Accelerating mother and child health to cost Nu 238M annually 

At the existing daily wage rate, implementing the programme to accelerate mother and child health in the country would cost the government about Nu 238.97 million annually.

In one plan period, the budget requirement is estimated at Nu 1.195 billion.

Health Minister Dechen Wangmo said the ministry is exploring with its partners for funding.

The health ministry is expected to roll out the programme called Accelerating Mother and Child Health – 1,000 Day Plus by August this year. The programme’s main objective is to safeguard the health of vulnerable pregnant women and mothers who have recently given birth or are breastfeeding, as well as that of the infants through the coverage of quality maternal and child health services.

The system would be applicable for all pregnant women, but the target for the conditional cash transfer (CCT) will include only those mothers who are not entitled to six months paid maternity leave. This includes those mothers in the private and corporate sectors.

They would be paid the national minimum wage of Nu 125 a day. On an average, 11,000 babies are born annually in the country today.

Should the government fulfil its pledge to revise the minimum daily wage from Nu 125 to Nu 450, then the required budget for the programme would double. However, it is not yet known if the allowance would be revised with the revision of the minimum daily wage.

The CCT will be disbursed in four disbursement periods after the fulfilment of the defined criteria by the eligible mothers.
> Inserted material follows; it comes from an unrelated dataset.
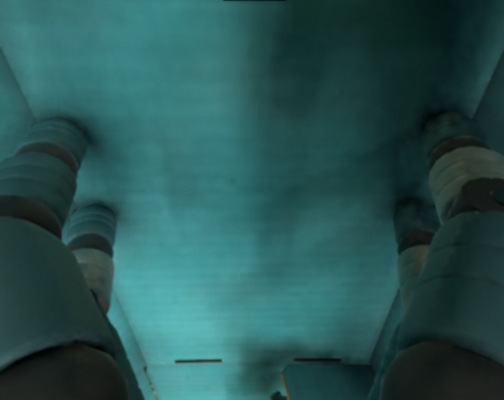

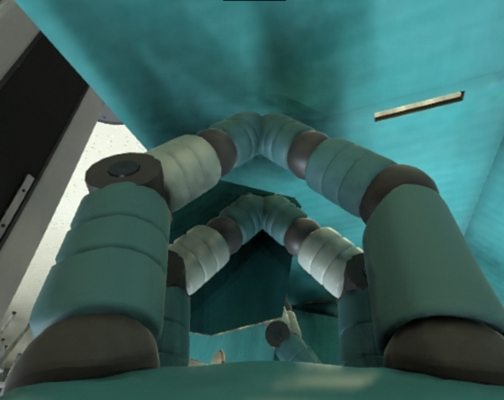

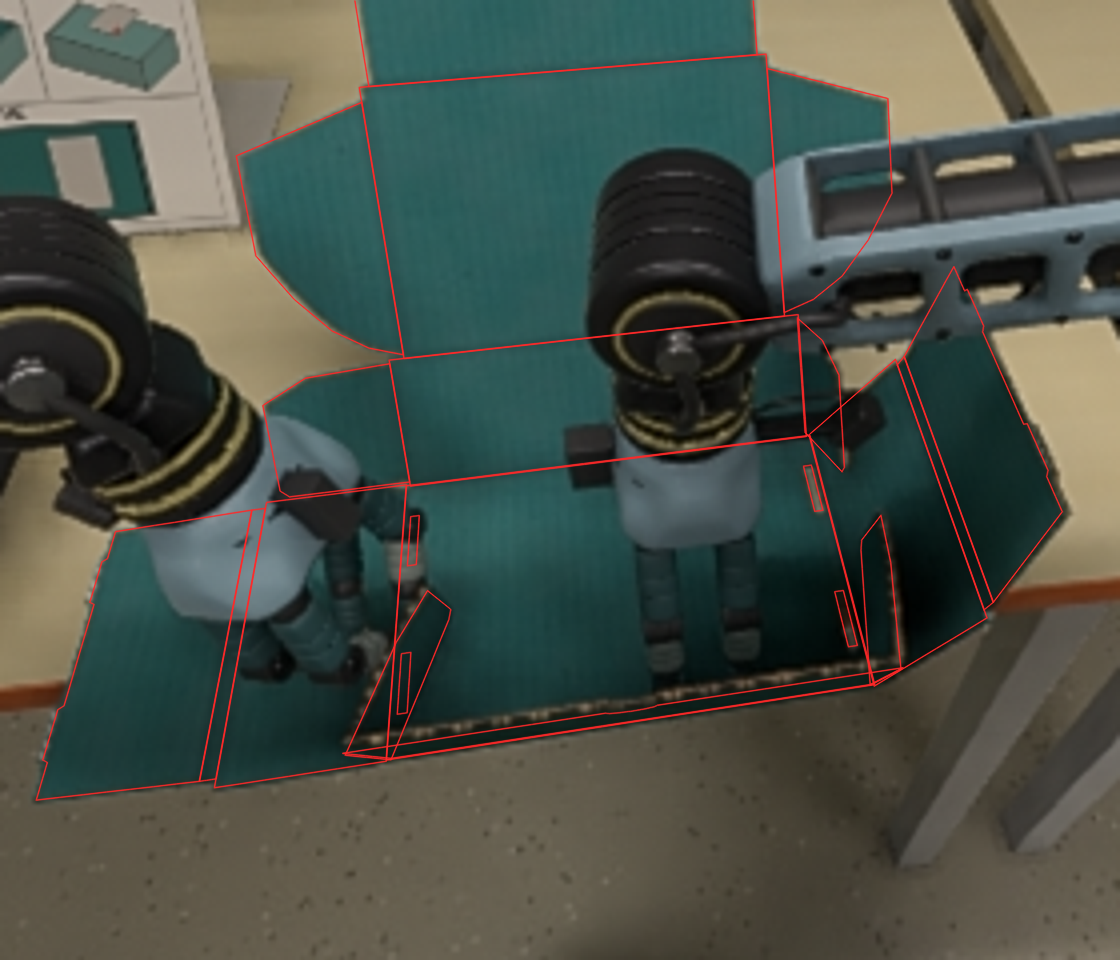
Completing the recommended eight ANC visits and four post-natal check-ups, institutional delivery, and completions of immunisation schedule and exclusively breastfeeding for six months are some of the criteria.

To accelerate the improvements in maternal and child health, Lyonpo said that optimum utilisation of health services has been identified as one of the key strategies.

“Demand-side programming that looks at providing incentives to avail the necessary health services have been known to work in many settings,” she said. “We have to be pro-active. If we say we have the services then nothing will happen.”

Lyonpo said that a CCT that provides certain monetary incentives for mothers in Bhutan who avail the requisite maternity and child health services will accelerate the outcomes for maternal and child health.

With the introduction of CCT, the ANC minimum eight visits are expected to significantly increase from 26 percent as of 2015. It would also promote institutional delivery while at the same time referral can also be facilitated should obstetric complications arise.

Lyonpo said that while institutional delivery was always encouraged, sometimes people don’t have the resources. In this modal, health assistants will facilitate an ambulance for the woman to deliver the baby in a hospital. “We will put the responsibility on the health workers.”

She said there would be few who would not be able to deliver in a hospital because of various circumstances. “We are not saying that if they don’t go and deliver in an institution then we will not give the money. It’s an opportunity for us to learn and see what are the barriers and give us an opportunity to strengthen and improve our system.”

The postnatal period is a critical phase for the lives of mothers and newborn babies as most of the maternal and infant deaths occur during the period. At least three additional postnatal contacts are recommended for all mothers and newborns, on day 3 (48 -72 hours), between days seven to 14 after birth, and six weeks after birth.

It is also expected to maintain high immunisation coverage and exclusive breastfeeding for six months. Lyonpo said that the country was never reaching 100 percent. “With this, we will reach 100 percent.”

Only about 51.4 percent of women reported exclusive breastfeeding their children in 2015. About 21.2 percent of the children aged 0 to 59 months were stunted, 4.3 percent wasted and 9 percent underweight.

For the CCT, a mother needs to have a saving account. The money will be transferred into the mother’s saving account. “That way, we economically empower our women.”

Today, Lyonpo said that women who don’t work don’t think about getting a savings account. “The moment she opens an account, she will know how the banking system works and then she knows how to use the ATM and, in these small pieces, we empower women.”

People raised concerns when the DNT government pledged that they would provide breastfeeding allowance. Lyonpo said DNT would be giving money to mothers for breastfeeding the baby.

“That was never our vision. Our vision was to take care of the future and take care of the pregnant mother with the value that raising a child is a national responsibility,” she said.

Lyonpo said that human capital is important because it is the engine and driver of the economy and it starts from conception. “We look at it as a national investment for future so that we have a strong, healthy generation to shoulder the responsibility of nation-building,” she said. “We hope that whoever comes next will continue this.”